Сам Фомин выглядел не менее импозантно в форме бронечастей Сибирской армии. Танкистская повседневная тужурка темно-стального цвета с сибирским бело-зеленым угольником на левом рукаве хорошо гармонировала с ослепительно белой рубашкой и галстуком.
Черные технические погоны с красным просветом броневых частей, как и само обмундирование (образцом послужила форма танковых частей РККА), включая комбинезоны, были введены самим Фоминым в бытность генерал-адъютантом.
Дополнял облачение кортик с Анненским темляком, до того полагавшийся только морякам и авиаторам — именно на него и посматривали офицеры «Беспокойного» с явственным неодобрением.
В такой униформе он был единственным среди танкистов белой армии на юге России. Дело заключалось в сохранении той практики, что появилась еще в годы мировой войны.
Офицеры, служившие в броневых отрядах, считались откомандированными от своих полков, но как продолжавшие числиться по штату в них, носили соответствующее обмундирование. А потому царила чрезвычайная пестрота мундиров, нарушавшая один из армейских принципов — «пусть безобразно, зато единообразно».

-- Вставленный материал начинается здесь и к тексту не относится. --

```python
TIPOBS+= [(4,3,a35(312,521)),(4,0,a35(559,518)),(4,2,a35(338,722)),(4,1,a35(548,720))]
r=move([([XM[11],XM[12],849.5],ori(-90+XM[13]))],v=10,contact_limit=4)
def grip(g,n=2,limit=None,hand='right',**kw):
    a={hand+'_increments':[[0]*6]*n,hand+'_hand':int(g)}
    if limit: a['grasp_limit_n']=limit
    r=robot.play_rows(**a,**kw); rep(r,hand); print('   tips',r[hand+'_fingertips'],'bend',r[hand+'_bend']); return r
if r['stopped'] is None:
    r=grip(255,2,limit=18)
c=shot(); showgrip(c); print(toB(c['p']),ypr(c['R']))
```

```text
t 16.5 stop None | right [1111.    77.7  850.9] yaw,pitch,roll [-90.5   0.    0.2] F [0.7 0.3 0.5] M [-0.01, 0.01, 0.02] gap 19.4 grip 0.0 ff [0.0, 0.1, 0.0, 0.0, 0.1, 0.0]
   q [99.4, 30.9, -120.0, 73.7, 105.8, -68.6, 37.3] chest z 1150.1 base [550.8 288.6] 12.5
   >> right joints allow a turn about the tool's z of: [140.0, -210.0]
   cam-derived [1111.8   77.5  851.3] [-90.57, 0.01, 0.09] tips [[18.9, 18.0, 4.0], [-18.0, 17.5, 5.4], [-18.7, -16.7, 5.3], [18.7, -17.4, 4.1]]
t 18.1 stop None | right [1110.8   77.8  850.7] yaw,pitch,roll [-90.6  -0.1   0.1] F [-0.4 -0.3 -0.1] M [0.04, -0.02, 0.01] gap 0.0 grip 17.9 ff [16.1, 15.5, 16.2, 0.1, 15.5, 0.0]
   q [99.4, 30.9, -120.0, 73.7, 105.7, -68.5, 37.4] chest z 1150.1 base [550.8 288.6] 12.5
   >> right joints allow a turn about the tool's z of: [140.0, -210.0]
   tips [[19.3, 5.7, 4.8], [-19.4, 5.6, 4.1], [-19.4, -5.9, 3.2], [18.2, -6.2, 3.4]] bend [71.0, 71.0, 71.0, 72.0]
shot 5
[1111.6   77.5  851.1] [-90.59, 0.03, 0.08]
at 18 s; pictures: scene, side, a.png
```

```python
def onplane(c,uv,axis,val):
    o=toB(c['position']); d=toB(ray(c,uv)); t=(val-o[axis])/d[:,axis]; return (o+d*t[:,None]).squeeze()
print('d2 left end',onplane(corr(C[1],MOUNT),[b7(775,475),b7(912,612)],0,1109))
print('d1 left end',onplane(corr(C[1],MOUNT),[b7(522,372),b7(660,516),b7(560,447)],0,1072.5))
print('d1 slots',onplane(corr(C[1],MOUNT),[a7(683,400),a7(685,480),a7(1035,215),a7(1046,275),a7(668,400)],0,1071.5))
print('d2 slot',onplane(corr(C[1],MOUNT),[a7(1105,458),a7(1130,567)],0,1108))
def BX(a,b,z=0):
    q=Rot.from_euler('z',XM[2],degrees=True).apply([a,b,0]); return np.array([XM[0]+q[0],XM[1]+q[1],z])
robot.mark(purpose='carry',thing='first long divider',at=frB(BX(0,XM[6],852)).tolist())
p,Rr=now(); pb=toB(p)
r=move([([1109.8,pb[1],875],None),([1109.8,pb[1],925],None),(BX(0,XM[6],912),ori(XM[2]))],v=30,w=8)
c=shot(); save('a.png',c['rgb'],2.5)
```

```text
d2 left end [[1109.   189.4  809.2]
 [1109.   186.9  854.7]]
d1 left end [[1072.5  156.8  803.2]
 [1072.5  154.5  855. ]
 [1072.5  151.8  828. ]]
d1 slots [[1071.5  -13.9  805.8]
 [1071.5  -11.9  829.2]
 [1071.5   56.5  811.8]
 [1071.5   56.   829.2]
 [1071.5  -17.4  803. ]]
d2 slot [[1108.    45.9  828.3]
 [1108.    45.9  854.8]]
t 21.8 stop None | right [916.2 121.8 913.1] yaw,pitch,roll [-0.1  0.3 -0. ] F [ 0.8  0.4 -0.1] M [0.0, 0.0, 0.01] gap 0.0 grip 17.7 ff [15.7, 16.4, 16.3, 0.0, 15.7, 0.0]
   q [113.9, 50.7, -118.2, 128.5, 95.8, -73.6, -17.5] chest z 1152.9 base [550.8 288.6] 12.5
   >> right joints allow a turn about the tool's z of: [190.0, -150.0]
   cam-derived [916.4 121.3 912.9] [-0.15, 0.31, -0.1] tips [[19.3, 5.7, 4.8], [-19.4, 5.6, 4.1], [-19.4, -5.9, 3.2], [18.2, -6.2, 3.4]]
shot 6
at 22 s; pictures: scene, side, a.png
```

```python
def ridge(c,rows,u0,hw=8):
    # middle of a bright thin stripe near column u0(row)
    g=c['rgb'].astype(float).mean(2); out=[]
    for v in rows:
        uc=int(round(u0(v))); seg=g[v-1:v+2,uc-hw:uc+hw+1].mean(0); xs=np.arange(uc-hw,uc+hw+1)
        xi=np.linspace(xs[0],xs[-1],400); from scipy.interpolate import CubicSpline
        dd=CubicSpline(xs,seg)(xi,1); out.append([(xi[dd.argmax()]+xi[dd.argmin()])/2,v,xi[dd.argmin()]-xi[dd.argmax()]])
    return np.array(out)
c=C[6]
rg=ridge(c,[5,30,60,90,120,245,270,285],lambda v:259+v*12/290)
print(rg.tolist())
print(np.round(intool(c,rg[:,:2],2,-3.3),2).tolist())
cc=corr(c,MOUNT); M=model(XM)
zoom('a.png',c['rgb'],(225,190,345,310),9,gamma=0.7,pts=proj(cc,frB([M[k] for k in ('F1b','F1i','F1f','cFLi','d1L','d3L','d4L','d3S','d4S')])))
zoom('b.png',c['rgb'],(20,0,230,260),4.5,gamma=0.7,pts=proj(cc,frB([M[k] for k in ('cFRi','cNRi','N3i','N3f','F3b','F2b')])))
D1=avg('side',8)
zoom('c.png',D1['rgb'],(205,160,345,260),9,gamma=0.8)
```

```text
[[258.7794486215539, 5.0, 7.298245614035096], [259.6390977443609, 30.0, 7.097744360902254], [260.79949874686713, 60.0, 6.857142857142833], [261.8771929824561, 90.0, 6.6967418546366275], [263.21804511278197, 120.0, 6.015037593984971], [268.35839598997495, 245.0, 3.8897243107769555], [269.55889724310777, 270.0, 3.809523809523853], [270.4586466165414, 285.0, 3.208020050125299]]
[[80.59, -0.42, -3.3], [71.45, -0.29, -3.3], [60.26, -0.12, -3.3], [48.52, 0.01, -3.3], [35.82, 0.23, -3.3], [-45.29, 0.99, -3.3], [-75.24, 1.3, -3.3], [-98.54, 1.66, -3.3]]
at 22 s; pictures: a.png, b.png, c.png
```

— Нет, каков мерзавец, ну каков подлец…
Лев Давыдович со стариковским кряхтением наклонил голову и в который раз посмотрел на сизо-багровое пятно, ужасной кляксою расплывшееся чуть выше пупка.
Доктор привычно сделал примочку, не обращая внимания на стенания наркомвоенмора советской республики, ловко наложил тампон.
— Полежите немного, Лев Давыдович, через три дня будет уже лучше. Вас панцирь спас, иначе бы вы приняли мучительную смерть!
От слов врача Троцкого бросило в холодный пот. Вчера он ни о чем не думал, ему казалось, что живот скоро превратится в раскрытую жаровню. Но доктор поставил ему укол морфия, боль сразу же ушла, и он благополучно проспал сутки. Но теперь сон не шел, а от такого обезболивающего Лев Давыдович сам отказался, зная, что к нему можно привыкнуть.
Обладая красочным воображением публициста, Троцкий представил, как пуля, снабженная разрывным зарядом, пробивает его плоть и взрывается внутри живота.
— У-й!
Льва Давыдовича прямо скрючило в кровати, он схватился двумя руками за живот. Воображение сыграло над ним злую шутку — председатель РВС словно наяву увидел, как из разорванного живота вывалился комок растерзанных и дымящихся кишок, и ему стало дурно.
Кое-как наклонив голову вниз, его вырвало прямо на пол. Спазмы мешали дышать, а затем чудовищная резь пронзила весь живот, будто полосуя раскаленной иглой.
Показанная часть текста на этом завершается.